それは契約書では無く、離婚届だったからだ。
膝の上で拳を握り、頑としてペンを持とうとしない。
ジェルマン侯爵は、腕の治療の為に既に退室していた。
退室時にマリアンヌを睨み付けていたが、マリアンヌが親指で首を掻き切る真似をして、その親指を地面に向ける仕草をすると、慌てて目を逸らしていた。
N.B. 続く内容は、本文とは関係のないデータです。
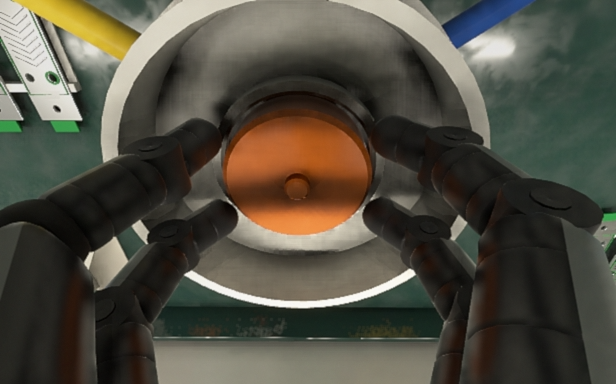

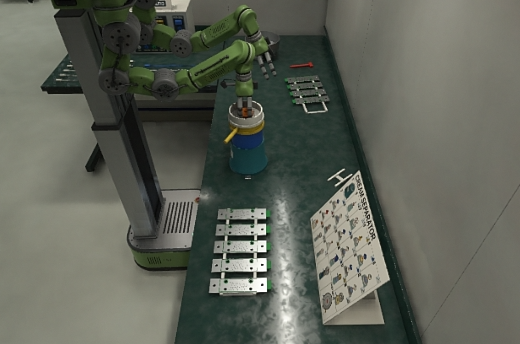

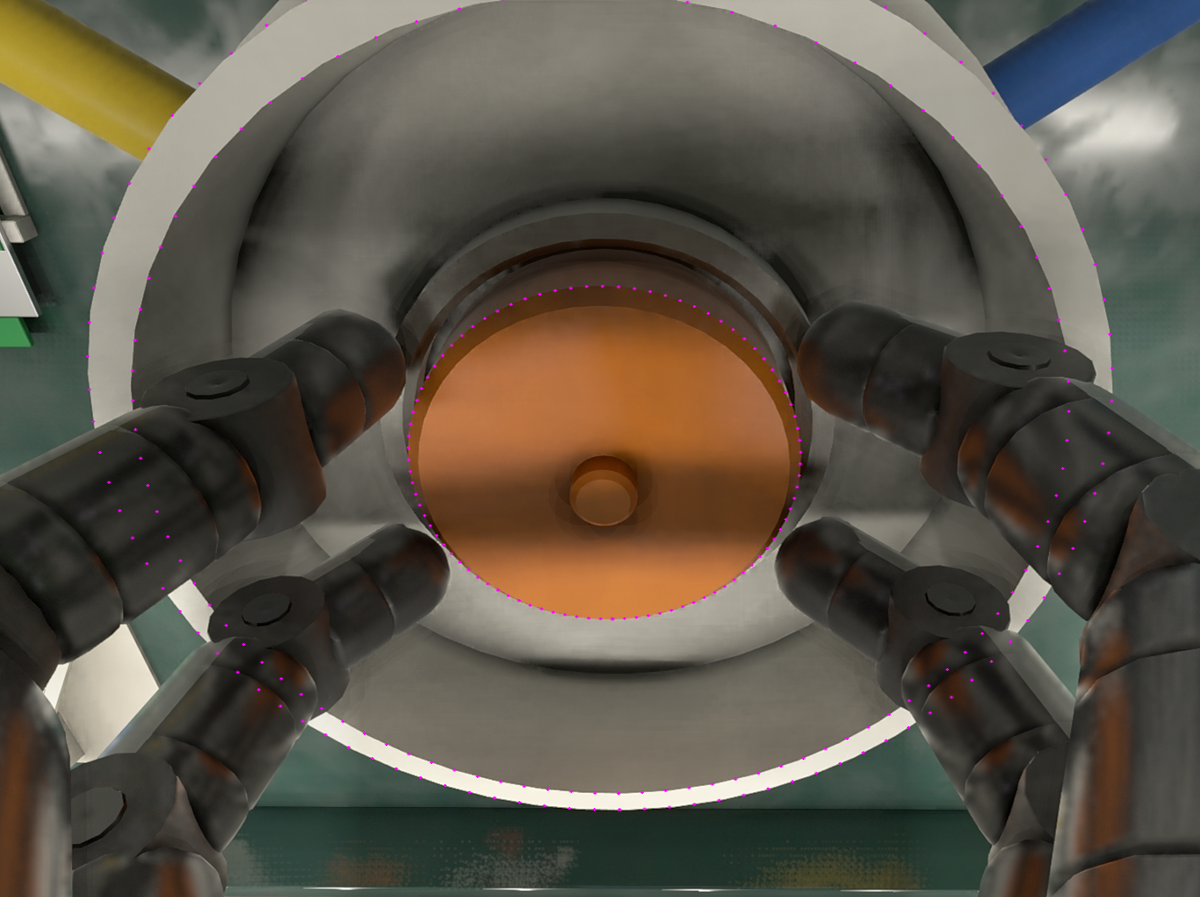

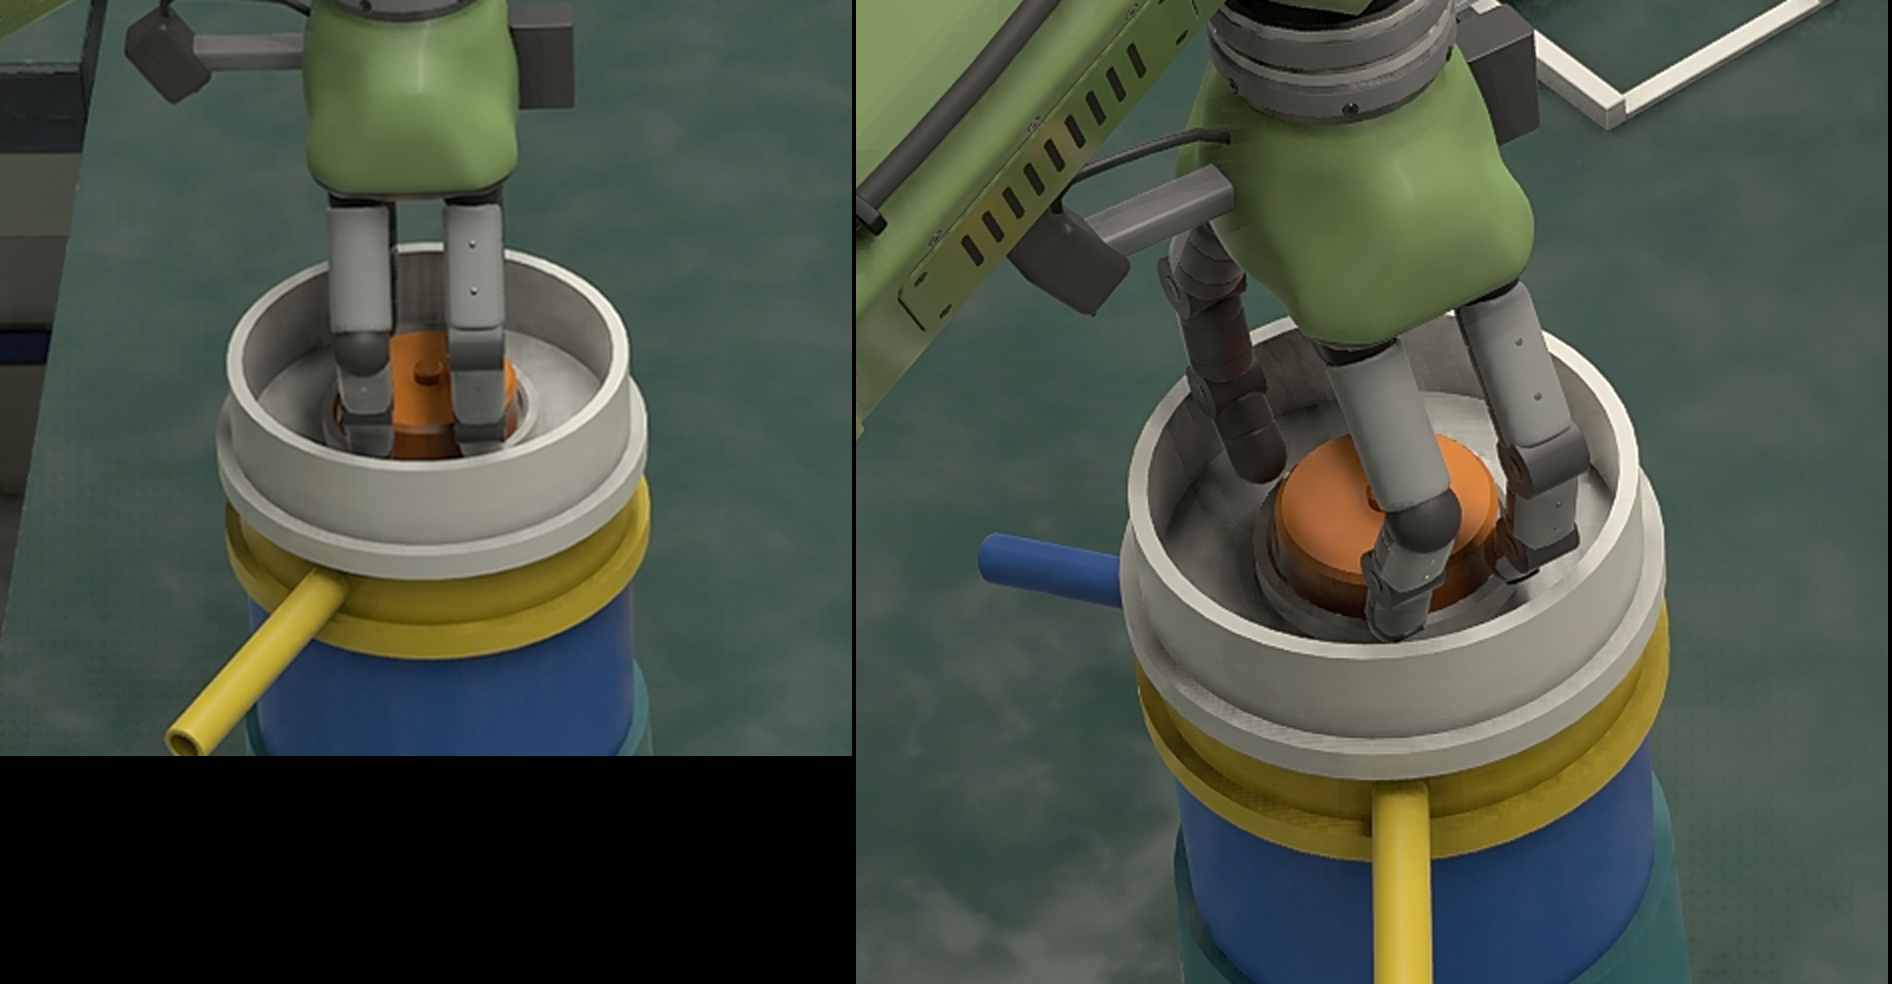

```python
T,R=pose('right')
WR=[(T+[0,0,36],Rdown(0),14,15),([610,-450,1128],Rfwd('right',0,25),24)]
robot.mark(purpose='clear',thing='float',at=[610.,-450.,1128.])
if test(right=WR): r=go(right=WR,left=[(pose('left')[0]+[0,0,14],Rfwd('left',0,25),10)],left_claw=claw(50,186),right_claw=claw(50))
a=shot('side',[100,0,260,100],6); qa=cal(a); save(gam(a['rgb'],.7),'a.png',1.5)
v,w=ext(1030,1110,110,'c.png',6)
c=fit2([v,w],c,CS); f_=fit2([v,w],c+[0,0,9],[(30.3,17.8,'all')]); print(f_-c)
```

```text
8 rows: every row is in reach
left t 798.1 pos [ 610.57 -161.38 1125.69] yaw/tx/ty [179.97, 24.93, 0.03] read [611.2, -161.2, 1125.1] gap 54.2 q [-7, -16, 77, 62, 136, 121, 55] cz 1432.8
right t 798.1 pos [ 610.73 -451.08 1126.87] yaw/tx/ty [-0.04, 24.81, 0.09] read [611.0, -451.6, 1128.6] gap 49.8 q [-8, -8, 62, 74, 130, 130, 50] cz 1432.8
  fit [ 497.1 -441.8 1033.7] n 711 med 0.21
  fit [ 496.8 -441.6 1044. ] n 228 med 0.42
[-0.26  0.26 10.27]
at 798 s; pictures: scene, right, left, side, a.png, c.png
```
「ねぇ、ケヴィン?この14年で何か改善されたかしら」
「は?」
「夜会では貴方、私を貶める発言しかしなかったわよね?」
「いや、そんな事は……」
「見た目だけで、着飾るしか脳のない妻でしたっけ?」
能がないのではない。
「私ね、一応は貴方と添い遂げようと思っていたのよ?」
「それならば!」
「貴方が私に誠心誠意謝ったら」
ケヴィンは言葉に詰まる。
「2年待ったけど、一言の謝罪も無かったわね。そして14年経っても、ここは男尊女卑のままだわ」
世間は変わってきてるのに、とマリアンヌは呟いた。
「いつまでも生活の質が向上しないのは、なぜだか考えた事は有る?」
「それは、シモーヌが屋敷の管理費を横領したからで……」
「後継者が生まれた時の借金が、14年も有るわけないでしょうが。2年できっちり精算したわよ」
マリアンヌが大きく息を吸い込む。
「第二夫人の贅沢と子供二人が屋敷を壊すのでその修繕費と、使用人への慰謝料よ」
マリアンヌの説明に、ケヴィンは目と口をパカンと開けた間抜けな顔をした。
マリアンヌは、ここ12年の本館の管理費の内訳を見せた。
「何度も報告書をあげていたのに、やはり読んでいなかったのね」
呆れたように呟く。
「これは、第二夫人が夜会の為にと買ったドレスと宝石よ」
確かにシモーヌとは、マリアンヌが行かない夜会へも出掛けていた。
マリアンヌは正妻の同伴が義務付けられていない夜会には出ないからだ。
それにしても、シモーヌのドレスと宝石の金額はおかしかった。
マリアンヌの物よりも遥かに高い。
「第二夫人への教育が始まってから、ジェルマン侯爵夫人に本館への口出しを止められたわ。まあ、さすがに税収1年分の宝飾品の購入は阻止したけど」
「は?」
どれもケヴィンにとっては初耳だった。
「子供達の教師は侯爵家に相応しい人を選んでました。マナーも完璧なはずです。ですが、親が担当の情操教育は失敗したようですね」
マリアンヌはペラリと1枚の紙をケヴィンの前に押す。
「使用人への暴力で支払われた慰謝料です。辞めた際の退職金も含まれています」
その内訳を見て、ケヴィンは何も言えなかった。
ジョアキムやガストンが原因の物に、ケヴィンが原因の物、シモーヌが原因の物まである。
「本当に、似た者夫婦でお似合いです事」
マリアンヌが優雅に笑う。
対外的に見せる、完璧な淑女の笑みだった。
「だがお前が別邸で生活しなければ、もっと余裕があったはずだ!」
ケヴィンが机を叩きながら言う。
別邸での生活費やそこでの人件費が余計に掛かっているはずだと。
「あら、本来掛かる別邸の管理費と、私の伯爵夫人としての経費以外は使ってませんわよ」
言われると予想していたのだろう。
マリアンヌ関連の使用経費の明細書が示される。
別邸の真っ当な管理費と、マリアンヌが夜会や茶会で着る為のドレス代、相応な宝飾品の代金しか書いていなかった。
もう1枚紙を出される。
そこには、ティボー伯爵家の名前と、使用人達の人件費や食費などが書かれていた。
「彼等はティボー伯爵家から派遣された使用人です」
ケヴィンは、テーブルの上にあった書類を全て床へ払い落とした。